Ross Douthat

Colunista do New York Times, é autor de 'To Change the Church: Pope Francis and the Future of Catholicism' e ex-editor na revista The Atlantic

Salvar artigos

Recurso exclusivo para assinantes

assine ou faça login

Ross Douthat

Dar liberdade demais à inteligência artificial é criar um estranho no ninho

Quando nos voltamos contra uma tecnologia, temos uma noção do tipo de apocalipse que queremos evitar

  • Salvar artigos

    Recurso exclusivo para assinantes

    assine ou faça login

The New York Times

O livro "Superinteligência", de Nick Bostrom, imprescindível para a comunidade dos que se preocupam com os riscos da inteligência artificial, começa com uma fábula: uma tribo de pardais, cansada de viver uma vida marginal, se convence de que tudo poderia ser melhor se os pardais tivessem uma coruja para ajudá-los —a construir ninhos, ajudá-los a alimentar e cuidar de filhotes, protegê-los contra outros predadores. Animados com a ideia, os pardais resolvem sair à procura de um ovo ou filhote de coruja que possam criar como sendo um dos seus.

Apenas Scronkfinkle, "um pardal caolho e irritável", observa que talvez eles devessem considerar os riscos de conviver com uma coruja adulta e pensar primeiro em como poderiam domesticar e amansar uma coruja.
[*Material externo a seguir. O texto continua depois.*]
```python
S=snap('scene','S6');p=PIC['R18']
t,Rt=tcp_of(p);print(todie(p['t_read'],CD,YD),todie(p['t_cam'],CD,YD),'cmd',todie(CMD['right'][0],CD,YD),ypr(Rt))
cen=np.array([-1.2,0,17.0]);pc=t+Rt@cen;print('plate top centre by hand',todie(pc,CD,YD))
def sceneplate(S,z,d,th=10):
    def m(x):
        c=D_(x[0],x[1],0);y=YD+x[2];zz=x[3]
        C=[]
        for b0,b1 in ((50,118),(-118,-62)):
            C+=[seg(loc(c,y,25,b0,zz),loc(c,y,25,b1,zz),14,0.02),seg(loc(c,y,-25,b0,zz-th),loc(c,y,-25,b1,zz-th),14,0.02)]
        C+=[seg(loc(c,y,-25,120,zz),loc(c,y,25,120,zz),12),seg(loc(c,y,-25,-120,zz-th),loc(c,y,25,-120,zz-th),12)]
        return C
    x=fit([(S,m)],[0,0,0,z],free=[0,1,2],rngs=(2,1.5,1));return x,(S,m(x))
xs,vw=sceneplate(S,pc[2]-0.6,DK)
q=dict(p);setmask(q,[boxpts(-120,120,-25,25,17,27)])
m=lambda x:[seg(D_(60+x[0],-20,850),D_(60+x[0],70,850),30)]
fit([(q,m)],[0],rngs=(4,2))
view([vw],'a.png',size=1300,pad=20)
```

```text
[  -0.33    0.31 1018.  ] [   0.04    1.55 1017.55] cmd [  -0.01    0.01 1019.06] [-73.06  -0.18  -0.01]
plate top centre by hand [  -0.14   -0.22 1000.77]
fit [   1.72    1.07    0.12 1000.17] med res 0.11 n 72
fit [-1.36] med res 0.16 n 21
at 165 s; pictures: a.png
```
Mas os outros pardais passam por cima de seus receios, dizendo que simplesmente conseguir uma coruja já será suficientemente difícil e que haverá tempo para preocupar-se em amansá-la depois de ela ter sido encontrada e criada. Assim, enquanto os outros pardais voam à procura de ovos e filhotes, Scronkfinkle e alguns de seus colegas tentam refletir sobre o problema da domesticação. É difícil, na ausência de uma coruja com a qual trabalhar e temendo que a qualquer momento os outros pardais possam voltar com uma corujinha bebê e pôr suas teorias à prova de modo brutal.

Desenho mostra cinco passarinhos voando em direção a uma bola de cristal e batendo no vidro
Ilustração para a coluna de Ross Douthat - Alain Pilon/The New York Times

A história é uma fábula que representa perfeitamente o que os alarmistas da IA acreditam estar acontecendo agora. O poder crescente, manifestado publicamente até agora em chatbots e geradores de imagens, é um filhote de coruja que está crescendo em nossos ninhos, e nossos alarmistas ainda não estão preparados para domesticá-lo. É no espírito de Scronkfinkle que um grupo de notáveis do Vale do Silício, incluindo Elon Musk, acaba de firmar uma carta aberta pedindo uma pausa de pelo menos seis meses nos experimentos em grande escala com IA, para dar tempo para que nossos protocolos de segurança sejam devidamente atualizados.

Mas há uma diferença crucial entre a fábula e nossa própria situação que ajuda a explicar por que as vozes humanas que estão pedindo uma pausa enfrentam dificuldade ainda maior que a de Scronkfinkle para serem ouvidas. Observe que os pardais, apesar de sua ingenuidade, pelo menos sabem qual é a aparência de uma coruja, o que ela é e o que ela faz. Logo, não deve ser difícil para eles, e não é difícil para o leitor, imaginar os poderes que uma coruja selvagem poderia exercer —poderes conhecidos de rapidez, visão e força com os quais a coruja poderia estraçalhar e devorar a tribo inteira de pardais azarados.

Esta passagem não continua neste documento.